The MeRGE HF study design has been previously described in detail.9 Briefly, prospective studies that enrolled consecutive HF patients and included comprehensive echocardiography and outcome data were identified through online searches of several medical databases and through personal communication. Using a standard systematic review approach,9 all prospective outcome studies in HF patients that included comprehensive echocardiographic assessment of diastolic filling were identified and the investigators were invited to submit their individual patient databases to a central site. Data were checked for consistency, range checks were performed, and clustering by the individual sites was evaluated. Overall, the MeRGE HF study encompasses more than 80% of the available prospective data that included comprehensive echocardiographic data as well as outcome data in well-characterized HF patients and demonstrated that RFP was associated with a 2-fold increase in the risk of death independently of LV ejection fraction (LVEF).10

Patients

The present analysis was restricted to patients with HF of nonischemic etiology and it includes data from 10 prospective studies (9 published6,11–18 and 1 unpublished) with quantitative LV volume analysis and grading of mitral regurgitation. In such studies, ischemic heart disease was diagnosed on the basis of documented previous myocardial infarction or of significant coronary artery disease on coronary arteriography, and nonischemic heart disease was diagnosed in all other cases. Wall motion abnormalities were never considered a marker of ischemic heart disease. All patients with nonischemic HF were included, except in cases where the primary cause was valvular heart disease. Since this is a study of diastolic function, patients with atrial fibrillation/flutter or a paced rhythm were also excluded. In addition, none of the studies enrolled patients with specific restrictive cardiomyopathies such as cardiac amyloidosis. The individual patient data from each study were merged into a single database (demographic, clinical, echocardiographic, and outcome). Patients were recruited and echocardiography was performed in stable outpatients or at the time of hospital discharge in inpatients.

Echocardiography

The definition of LVRFP is a dichotomous variable based on the individual site definition (based on high E:A ratio and shortened deceleration time) (n=351) or by a predetermined cut-off value for transmitral E-wave deceleration time (<140 ms) (n=250). LV function variables included in the study were end-diastolic and end-systolic volume, LV ejection fraction (LVEF) and the degree of MR as graded by the individual site using a combination of visual assessment and quantitative methods. LVEF was estimated using validated quantitative methods (Simpson biplane method of discs or area-length method).

Statistical Methods

All data were collected and analysed by the MeRGE Coordinating Centre at the University of Auckland.

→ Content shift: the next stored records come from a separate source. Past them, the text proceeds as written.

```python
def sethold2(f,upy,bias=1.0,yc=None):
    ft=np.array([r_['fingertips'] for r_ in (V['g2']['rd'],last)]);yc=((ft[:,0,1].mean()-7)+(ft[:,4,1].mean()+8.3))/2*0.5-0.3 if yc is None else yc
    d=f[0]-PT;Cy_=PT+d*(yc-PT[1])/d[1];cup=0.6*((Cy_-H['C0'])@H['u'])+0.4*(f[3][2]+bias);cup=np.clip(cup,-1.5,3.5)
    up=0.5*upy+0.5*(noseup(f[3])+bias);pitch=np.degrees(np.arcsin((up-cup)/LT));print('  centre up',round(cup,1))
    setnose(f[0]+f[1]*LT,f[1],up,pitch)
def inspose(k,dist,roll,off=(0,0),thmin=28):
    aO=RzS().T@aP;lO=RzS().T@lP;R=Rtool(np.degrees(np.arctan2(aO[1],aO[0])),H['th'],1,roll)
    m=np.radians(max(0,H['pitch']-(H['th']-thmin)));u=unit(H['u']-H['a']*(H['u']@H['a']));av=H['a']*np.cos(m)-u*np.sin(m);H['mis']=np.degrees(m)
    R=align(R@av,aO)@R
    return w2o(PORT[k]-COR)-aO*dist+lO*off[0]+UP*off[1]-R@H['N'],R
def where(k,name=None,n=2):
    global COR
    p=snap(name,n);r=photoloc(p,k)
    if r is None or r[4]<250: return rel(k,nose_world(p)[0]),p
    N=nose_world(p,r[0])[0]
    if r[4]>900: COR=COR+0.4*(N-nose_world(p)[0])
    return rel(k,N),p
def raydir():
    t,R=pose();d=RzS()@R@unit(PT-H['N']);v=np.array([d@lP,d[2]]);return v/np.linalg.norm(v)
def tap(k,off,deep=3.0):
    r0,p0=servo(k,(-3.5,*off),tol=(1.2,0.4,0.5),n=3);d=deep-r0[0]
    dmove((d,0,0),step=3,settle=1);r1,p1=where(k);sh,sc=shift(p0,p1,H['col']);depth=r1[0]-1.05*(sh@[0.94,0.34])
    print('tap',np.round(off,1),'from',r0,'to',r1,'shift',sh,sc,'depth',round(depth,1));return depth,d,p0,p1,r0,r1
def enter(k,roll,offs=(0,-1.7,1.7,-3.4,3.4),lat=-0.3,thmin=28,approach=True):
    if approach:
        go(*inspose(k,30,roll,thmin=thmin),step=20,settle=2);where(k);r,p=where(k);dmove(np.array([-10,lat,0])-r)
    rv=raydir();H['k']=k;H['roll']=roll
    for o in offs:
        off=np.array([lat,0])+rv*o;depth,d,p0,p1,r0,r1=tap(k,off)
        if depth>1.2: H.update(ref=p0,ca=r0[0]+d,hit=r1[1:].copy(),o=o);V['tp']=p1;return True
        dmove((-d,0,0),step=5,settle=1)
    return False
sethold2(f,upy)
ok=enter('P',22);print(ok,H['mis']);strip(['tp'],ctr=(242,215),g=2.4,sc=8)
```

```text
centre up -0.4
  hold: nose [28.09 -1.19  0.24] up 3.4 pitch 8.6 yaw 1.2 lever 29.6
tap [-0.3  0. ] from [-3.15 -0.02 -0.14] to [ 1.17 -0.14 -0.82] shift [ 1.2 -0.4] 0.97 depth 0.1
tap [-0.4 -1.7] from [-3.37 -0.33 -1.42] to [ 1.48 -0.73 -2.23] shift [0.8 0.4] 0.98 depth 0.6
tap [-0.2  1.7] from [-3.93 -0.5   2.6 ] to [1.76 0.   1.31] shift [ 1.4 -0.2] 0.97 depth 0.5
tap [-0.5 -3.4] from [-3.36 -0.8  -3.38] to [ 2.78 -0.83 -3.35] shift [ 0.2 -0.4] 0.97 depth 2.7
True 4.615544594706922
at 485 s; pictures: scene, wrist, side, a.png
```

The primary end point was all-cause death (or cardiovascular death where all-cause death was unavailable). All-cause death was the primary end point in a total of 430 patients and cardiovascular death was the primary end point in 171 patients. The Cox proportional hazard model, stratified by study, was used to investigate the univariate association of RFP and outcome as well as to determine independent predictors of mortality in all patients from: RFP, LV end-diastolic volume (LVEDV), LV end-systolic volume (LVESV), age, sex, New York Heart Association (NYHA) class, and the interaction of RFP and LVEDV. Patients were divided into different groups according to the sex-specific limits for LVEDV suggested by the American Society of Echocardiography (ASE).19 Group 1 included patients with normal volumes (ASE group 1). Group 2 included patients with either mild or moderate dilation (ASE groups 2 and 3). Group 3 included patients with severe LV dilation (ASE group 4). Kaplan-Meier survival analyses comparing RFP vs non-RFP for each LV volume group were performed and the Cox proportional hazards model was reapplied within each volume group, this time omitting LVEDV and the interaction term from the model. As the subset of patients with information on MR was relatively small and a potential interaction between MR and volume was of interest, a Cox proportional hazards model, stratified by study, was performed that contained LVEDV categorized as normal (ASE group 1) or dilated (ASE groups 2, 3, or 4), MR categorized as none/mild or moderate/severe, and the interaction between MR and volume. Kaplan-Meier survival analyses comparing moderate/severe MR with normal/mild MR within each of the two LV volume groups were also performed. Procedures of SAS v9.1 (SAS Institute, Cary, NC) were employed. A P value <.05 was considered significant.

Results

A total of 601 patients were included. The clinical characteristics of the study population as a whole and across LVEDV-based groups are shown in Table I. The average age of the patients was 56 years, approximately three quarters were men, and mean LVEF was 27%. RFP was present in 251 patients (42%). These patients were not different from the main MeRGE cohort of patients with HF from which they were selected. According to the sex-specific limits for LVEDV suggested by the ASE, 97 patients (16%) had normal volumes (group 1), 98 patients (16%) had mild or moderate LV dilation (group 2), and 404 patients (68%) had severe LV dilation (group 3). Age, EF, E/A ratio, deceleration time of mitral inflow, and the proportion of RFP and death were similar in all groups, but there was a greater proportion of women in group 3 (Table I). In a subset of 252 patients, information was available on the degree of MR at echocardiography. As shown in Table II, the characteristics of these patients were similar to those of the entire population, with the exception of younger age.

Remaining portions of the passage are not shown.